Rowhammer.js: The first remote software-induced hardware-fault attack

A group of Austrian and French researchers have devised a relatively simple way to remotely exploit the Rowhammer bug present in some computer chips. Their version of the attack is JavaScript-based, doesn’t require physical access to the machine or the execution of native code or access to special instructions, and can be performed on millions of users simultaneously.

The existence of the Rowhammer (or Row Hammer) bug is not news: since 2012, chip makers have been aware of the fact that, due to an increasing density of DRAM devices, often repeated signals sent to one row can affect cells in adjacent rows.

In March 2015, researchers from Google Project Zero demonstrated how this type of attack can be performed from a local machine to gain root privileges and to evade a sandbox, but Daniel Gruss, Clementine Maurice, and Stefan Mangard have discovered that you don’t have to have access to the machine.

All you need is to inject JavaScript attack code into a web page, and trick victims into visiting it.

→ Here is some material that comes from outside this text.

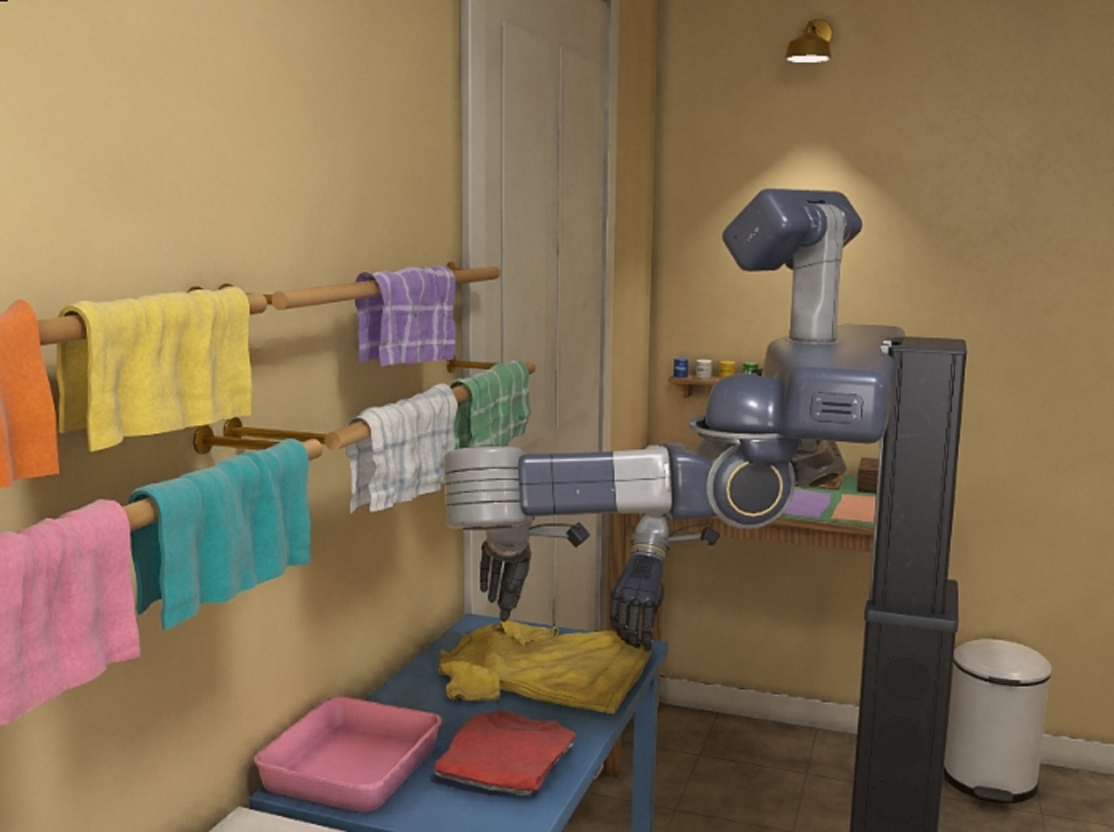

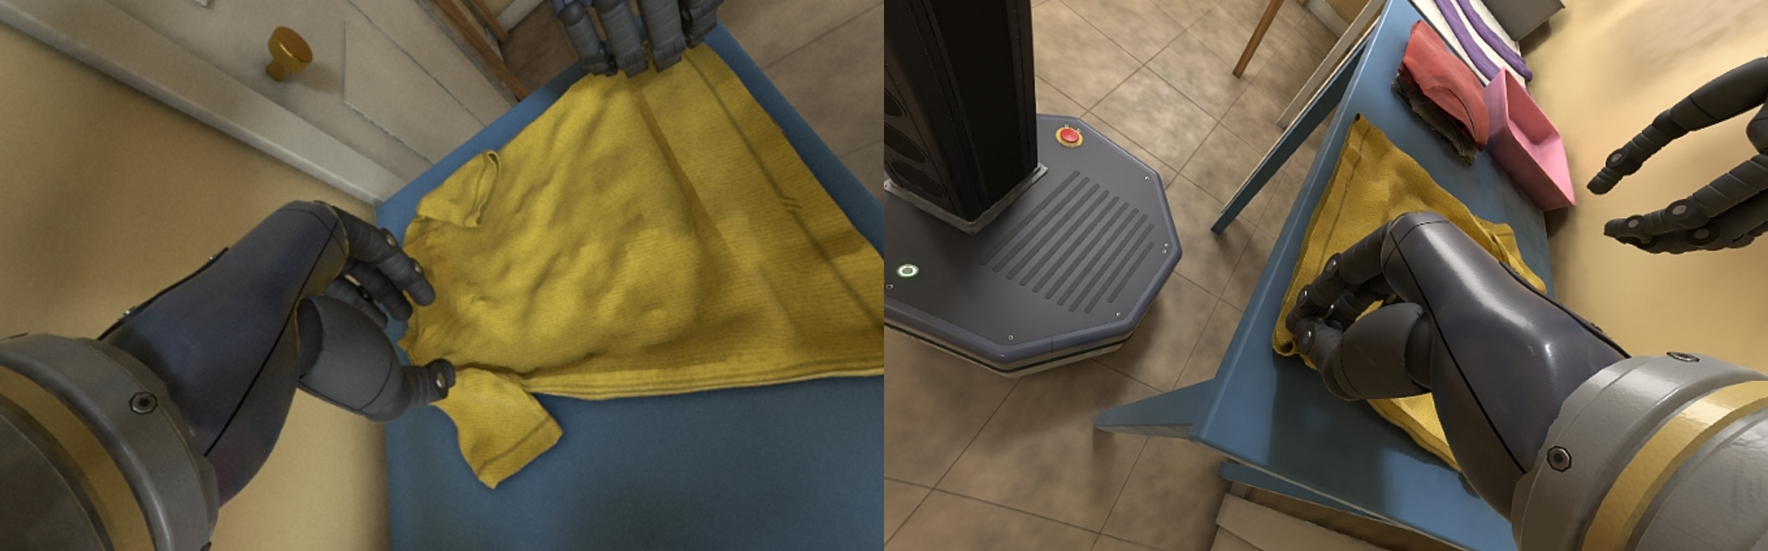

“Our attack is the first remote software-induced hardware-fault attack. It is implemented in JavaScript in Firefox 39, but our attack technique is generic and can be applied to any architecture, programming language and runtime environment that allows producing an efficient stream of memory access instructions,” the researchers shared.

The bad news is that we don’t know how many systems are vulnerable to Rowhammer.js, and that we, as users, can’t do much about preventing such an attack on our computer aside from turning off Javascript on sites we don’t trust.

Chip makers and web browser developers can help by distributing BIOS updates that considerably increase the refresh rate on DRAM modules or by adding Rowhammer tests to browsers.

The good news is that it’s difficult to achieve the wanted result with the attack, as it’s, for example, difficult to flip the right bits needed to gain access to the physical memory of a system and/or gain root access to the machine.